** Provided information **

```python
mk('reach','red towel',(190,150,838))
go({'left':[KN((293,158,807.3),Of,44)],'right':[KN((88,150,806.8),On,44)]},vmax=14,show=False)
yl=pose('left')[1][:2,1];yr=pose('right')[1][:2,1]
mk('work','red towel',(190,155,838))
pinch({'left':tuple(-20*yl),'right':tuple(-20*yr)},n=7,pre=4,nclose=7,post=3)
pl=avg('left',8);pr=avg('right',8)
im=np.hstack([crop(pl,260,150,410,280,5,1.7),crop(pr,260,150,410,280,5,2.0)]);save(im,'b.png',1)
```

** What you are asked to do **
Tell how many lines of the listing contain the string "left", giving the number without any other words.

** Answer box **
4